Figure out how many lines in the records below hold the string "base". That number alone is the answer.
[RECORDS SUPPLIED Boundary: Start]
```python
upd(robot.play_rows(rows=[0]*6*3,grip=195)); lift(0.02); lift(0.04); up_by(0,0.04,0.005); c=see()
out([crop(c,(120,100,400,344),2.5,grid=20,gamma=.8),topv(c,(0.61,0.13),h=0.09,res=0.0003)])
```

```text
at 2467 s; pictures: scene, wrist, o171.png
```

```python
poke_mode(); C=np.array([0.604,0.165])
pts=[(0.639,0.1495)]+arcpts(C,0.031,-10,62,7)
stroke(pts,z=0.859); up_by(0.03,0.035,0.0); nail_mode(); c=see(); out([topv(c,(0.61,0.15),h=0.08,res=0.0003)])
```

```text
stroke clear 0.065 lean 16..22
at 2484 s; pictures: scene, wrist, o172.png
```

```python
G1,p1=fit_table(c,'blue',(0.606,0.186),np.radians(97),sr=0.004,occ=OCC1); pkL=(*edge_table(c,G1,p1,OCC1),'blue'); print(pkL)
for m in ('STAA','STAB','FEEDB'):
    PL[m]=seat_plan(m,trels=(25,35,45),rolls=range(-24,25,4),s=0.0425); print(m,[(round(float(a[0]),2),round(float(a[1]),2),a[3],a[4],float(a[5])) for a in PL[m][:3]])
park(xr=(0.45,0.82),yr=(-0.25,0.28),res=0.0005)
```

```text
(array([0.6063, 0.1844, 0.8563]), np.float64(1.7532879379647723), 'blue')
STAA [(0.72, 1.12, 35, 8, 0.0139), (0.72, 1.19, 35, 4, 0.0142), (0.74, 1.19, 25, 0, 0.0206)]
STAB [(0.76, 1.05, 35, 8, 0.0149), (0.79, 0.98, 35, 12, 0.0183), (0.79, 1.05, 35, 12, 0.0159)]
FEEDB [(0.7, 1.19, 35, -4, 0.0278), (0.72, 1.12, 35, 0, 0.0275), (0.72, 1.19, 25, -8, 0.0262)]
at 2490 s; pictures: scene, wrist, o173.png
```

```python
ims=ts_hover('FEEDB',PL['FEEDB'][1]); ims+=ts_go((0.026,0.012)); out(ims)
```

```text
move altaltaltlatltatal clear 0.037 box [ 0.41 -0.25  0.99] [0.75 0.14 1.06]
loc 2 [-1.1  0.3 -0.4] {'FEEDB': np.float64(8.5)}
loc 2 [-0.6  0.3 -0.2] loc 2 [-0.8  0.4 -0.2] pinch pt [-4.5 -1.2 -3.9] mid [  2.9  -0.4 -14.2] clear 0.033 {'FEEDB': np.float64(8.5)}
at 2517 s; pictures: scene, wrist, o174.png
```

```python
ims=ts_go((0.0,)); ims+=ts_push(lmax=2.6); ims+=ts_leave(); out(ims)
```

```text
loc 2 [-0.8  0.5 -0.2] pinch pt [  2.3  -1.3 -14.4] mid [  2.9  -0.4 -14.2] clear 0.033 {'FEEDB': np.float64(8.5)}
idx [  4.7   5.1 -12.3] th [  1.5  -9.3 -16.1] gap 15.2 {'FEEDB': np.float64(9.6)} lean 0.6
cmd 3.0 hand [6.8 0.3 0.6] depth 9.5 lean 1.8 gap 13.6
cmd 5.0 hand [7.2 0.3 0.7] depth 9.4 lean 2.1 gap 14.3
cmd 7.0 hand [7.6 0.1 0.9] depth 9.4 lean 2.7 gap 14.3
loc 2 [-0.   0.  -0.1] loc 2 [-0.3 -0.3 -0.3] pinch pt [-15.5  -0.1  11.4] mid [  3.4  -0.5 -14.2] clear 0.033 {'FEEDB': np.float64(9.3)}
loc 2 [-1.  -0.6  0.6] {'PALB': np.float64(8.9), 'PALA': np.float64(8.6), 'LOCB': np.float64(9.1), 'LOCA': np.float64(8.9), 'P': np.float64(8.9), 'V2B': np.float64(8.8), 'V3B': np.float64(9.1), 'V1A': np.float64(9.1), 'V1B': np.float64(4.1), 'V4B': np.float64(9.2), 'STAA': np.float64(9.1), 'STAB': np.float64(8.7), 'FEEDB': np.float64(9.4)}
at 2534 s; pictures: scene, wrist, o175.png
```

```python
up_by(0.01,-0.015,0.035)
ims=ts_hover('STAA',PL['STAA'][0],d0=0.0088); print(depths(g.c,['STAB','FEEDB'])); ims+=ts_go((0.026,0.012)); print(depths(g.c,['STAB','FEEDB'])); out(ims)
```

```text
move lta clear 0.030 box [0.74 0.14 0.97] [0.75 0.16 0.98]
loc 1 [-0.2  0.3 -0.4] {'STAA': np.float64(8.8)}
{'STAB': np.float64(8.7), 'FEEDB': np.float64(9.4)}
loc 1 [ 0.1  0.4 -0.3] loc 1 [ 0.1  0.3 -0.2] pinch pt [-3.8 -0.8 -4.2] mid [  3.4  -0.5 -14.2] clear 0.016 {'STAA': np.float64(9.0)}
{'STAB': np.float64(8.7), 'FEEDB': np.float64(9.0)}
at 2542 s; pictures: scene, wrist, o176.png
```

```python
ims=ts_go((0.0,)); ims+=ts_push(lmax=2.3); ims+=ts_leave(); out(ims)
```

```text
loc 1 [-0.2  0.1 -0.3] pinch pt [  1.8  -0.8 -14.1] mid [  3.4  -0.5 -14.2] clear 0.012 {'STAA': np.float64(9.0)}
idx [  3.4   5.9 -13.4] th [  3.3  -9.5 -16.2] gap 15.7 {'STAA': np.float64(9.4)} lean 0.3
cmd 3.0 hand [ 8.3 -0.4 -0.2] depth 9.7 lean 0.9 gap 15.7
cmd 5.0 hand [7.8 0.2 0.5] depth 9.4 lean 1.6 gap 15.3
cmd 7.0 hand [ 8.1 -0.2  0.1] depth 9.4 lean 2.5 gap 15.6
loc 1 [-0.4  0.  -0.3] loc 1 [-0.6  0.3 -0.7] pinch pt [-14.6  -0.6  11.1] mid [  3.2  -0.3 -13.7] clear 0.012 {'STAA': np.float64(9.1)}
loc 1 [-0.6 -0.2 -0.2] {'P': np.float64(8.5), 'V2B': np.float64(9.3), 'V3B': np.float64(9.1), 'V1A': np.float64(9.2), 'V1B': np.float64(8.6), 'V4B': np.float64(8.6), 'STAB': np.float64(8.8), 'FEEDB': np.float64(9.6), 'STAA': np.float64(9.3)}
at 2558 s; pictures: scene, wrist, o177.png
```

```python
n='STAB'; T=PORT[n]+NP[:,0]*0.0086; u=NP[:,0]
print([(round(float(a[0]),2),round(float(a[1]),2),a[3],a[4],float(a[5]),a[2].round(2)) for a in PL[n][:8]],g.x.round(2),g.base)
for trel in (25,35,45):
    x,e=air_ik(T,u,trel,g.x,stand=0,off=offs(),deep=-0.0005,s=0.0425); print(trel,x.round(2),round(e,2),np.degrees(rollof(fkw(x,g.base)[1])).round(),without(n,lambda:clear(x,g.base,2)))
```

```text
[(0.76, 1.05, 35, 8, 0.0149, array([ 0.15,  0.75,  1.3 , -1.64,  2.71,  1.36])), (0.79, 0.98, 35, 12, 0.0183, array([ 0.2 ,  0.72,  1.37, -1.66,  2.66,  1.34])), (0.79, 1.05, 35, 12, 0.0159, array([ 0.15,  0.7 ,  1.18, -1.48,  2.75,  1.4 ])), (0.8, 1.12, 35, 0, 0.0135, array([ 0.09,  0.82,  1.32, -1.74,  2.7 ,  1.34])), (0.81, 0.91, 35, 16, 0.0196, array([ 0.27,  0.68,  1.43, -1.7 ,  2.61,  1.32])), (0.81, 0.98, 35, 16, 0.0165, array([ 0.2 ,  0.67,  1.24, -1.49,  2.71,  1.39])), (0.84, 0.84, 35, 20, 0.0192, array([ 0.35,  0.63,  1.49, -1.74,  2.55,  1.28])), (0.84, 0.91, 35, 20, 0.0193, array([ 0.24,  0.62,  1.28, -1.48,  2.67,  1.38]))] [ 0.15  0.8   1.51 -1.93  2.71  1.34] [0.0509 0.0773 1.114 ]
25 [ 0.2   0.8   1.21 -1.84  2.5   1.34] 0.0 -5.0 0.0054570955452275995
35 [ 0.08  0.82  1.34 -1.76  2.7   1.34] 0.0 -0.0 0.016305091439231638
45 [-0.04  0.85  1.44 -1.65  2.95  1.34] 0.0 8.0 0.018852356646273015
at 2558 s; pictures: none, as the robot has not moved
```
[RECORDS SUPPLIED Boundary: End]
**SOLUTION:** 2